AI-enabled software will be even more tailored to the individual context of each end-user, and thus, should command an even higher price. Relying on per-seat pricing gives buyers an easy point of comparison ($/seat is universalizable) and immediately puts the AI vendor on the defensive. Moving away from per-seat pricing allows the AI vendor to avoid apples-to-apples comparisons and sell their product on its own unique merits. There will be some buyer education required to move to a new model, but the winners in the AI era will use these discussions to better understand and serve their customers.

Per-seat pricing will ultimately cause AI vendors to cannibalize themselves

Probably the most important upsell lever software vendors have traditionally used is tying themselves to the growth of their customers. As their customers grow, the logic goes, so should the vendors’ contract (presumably because the vendor had some part in driving this growth). 

Tethering yourself to per-seat pricing will make contract expansion much harder.

However, effective AI-based software makes workers significantly more efficient. As such, seat counts should not need to grow linearly with company growth, as they have in the era of static software. Tethering yourself to per-seat pricing will make contract expansion much harder. Indeed, it could result in a world where the very success of the AI software will entail contract contraction.

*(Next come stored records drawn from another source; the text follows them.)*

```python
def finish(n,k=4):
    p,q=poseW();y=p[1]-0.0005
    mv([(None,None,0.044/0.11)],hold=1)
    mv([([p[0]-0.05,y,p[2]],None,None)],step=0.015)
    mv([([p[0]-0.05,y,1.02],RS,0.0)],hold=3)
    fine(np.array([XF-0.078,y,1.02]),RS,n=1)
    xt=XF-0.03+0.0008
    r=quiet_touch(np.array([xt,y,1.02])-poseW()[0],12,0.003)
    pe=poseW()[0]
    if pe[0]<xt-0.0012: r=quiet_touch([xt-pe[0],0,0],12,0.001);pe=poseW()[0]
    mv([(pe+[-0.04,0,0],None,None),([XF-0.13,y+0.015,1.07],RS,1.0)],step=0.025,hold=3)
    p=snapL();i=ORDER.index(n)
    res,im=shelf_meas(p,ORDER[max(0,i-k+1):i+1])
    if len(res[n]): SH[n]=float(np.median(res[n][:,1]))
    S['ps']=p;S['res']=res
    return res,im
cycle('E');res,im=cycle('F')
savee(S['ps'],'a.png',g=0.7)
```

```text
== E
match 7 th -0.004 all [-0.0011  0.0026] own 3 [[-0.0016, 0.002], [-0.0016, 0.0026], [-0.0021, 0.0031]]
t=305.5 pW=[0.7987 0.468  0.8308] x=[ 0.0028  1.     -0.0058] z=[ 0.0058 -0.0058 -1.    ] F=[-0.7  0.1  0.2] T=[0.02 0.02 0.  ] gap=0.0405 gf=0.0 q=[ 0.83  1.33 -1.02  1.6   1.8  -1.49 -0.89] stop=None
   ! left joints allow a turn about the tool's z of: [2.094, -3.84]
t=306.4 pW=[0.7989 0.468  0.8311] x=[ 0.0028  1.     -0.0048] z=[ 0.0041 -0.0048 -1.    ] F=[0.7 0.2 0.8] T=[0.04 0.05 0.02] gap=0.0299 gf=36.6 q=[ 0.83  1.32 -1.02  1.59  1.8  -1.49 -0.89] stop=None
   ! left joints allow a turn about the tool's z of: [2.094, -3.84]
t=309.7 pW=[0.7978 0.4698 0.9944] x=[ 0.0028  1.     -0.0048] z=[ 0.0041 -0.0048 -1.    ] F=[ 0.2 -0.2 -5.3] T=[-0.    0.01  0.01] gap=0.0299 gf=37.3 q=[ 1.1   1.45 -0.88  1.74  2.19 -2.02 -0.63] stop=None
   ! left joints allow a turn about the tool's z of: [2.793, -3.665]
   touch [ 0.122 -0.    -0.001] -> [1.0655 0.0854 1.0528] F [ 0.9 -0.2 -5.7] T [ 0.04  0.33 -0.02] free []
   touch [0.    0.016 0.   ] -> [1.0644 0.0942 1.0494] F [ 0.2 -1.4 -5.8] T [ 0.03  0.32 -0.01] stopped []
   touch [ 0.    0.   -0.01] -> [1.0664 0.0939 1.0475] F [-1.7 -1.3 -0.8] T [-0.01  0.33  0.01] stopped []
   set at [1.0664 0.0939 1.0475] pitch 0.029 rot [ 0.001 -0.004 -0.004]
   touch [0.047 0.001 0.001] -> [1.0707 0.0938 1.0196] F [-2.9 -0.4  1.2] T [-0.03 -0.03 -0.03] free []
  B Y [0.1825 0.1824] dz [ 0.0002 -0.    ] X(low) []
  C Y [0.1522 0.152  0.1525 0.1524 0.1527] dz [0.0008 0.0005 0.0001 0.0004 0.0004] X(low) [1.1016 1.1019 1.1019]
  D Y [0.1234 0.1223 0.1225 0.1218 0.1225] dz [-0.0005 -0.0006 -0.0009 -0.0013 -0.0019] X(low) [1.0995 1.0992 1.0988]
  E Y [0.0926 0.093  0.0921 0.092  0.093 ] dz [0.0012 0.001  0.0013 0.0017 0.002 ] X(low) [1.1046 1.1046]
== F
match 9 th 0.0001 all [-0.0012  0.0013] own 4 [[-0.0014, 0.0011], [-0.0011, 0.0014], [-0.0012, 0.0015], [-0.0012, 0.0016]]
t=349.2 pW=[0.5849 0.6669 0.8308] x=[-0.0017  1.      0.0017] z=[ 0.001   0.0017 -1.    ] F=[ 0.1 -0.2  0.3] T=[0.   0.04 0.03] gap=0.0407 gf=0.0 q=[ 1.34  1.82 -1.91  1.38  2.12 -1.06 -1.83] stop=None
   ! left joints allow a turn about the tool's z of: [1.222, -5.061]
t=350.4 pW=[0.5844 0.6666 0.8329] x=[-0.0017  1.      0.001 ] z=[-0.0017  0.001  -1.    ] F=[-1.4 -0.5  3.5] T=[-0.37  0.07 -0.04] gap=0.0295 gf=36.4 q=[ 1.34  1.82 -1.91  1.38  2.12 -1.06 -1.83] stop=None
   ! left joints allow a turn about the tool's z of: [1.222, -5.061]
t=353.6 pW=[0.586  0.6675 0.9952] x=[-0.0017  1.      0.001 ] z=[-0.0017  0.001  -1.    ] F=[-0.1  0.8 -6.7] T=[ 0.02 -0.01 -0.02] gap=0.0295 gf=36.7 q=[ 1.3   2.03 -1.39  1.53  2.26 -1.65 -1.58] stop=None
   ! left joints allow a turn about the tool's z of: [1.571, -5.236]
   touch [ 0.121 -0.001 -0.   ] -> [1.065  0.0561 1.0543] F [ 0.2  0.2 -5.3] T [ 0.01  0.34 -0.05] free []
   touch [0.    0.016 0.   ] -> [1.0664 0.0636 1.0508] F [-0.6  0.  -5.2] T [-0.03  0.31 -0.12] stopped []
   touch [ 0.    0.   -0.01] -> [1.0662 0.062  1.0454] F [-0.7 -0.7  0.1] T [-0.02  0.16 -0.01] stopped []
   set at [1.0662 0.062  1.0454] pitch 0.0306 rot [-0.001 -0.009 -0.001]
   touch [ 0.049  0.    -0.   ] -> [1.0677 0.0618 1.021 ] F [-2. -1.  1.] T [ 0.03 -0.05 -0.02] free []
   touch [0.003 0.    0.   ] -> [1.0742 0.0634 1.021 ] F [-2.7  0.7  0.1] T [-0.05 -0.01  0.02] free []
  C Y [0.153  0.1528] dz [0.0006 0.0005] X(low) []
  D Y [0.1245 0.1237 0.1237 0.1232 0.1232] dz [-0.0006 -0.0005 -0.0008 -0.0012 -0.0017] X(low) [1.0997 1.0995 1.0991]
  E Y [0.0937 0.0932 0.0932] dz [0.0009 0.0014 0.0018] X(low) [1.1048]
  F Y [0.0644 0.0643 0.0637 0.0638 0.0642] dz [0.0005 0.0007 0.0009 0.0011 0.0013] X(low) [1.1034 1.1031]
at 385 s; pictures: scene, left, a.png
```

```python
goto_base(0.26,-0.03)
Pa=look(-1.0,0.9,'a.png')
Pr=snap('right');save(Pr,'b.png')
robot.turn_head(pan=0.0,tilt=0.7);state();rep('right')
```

How to price software in the age of AI

Here are some key ideas to keep top of mind when thinking about pricing AI software:

  • Start by using ROI analysis to figure out how much to charge

This is the same place to start as in static software land. (Check out my primer on this approach here.) Work with customers to quantify the value your software delivers across all dimensions. A good rule of thumb is that you should capture 10-30% of the value you create. In dynamic software land, that value may actually increase over time as the product is used more and the dataset improves. It’s best to calculate ROI after the product gets to initial scale deployment within a company (not at the beginning). It’s also worth recalculating after a year or two of use and potentially adjusting pricing. Tracking traditionally consumer usage metrics like DAU/MAU becomes absolutely critical in enterprise AI, as usage is arguably the core driver of ROI.

While ROI is a good way to determine how much to charge, do not use ROI as the mechanism for how to charge. Tying your pricing model directly to ROI created can cause lots of confusion and anxiety when it comes time to settle up at year-end. This can create issues with establishing causality and sets up an unnecessarily antagonistic dynamic with the customer. Instead, use ROI as a level-setting tool and other mechanisms to determine how to arrive at specific pricing.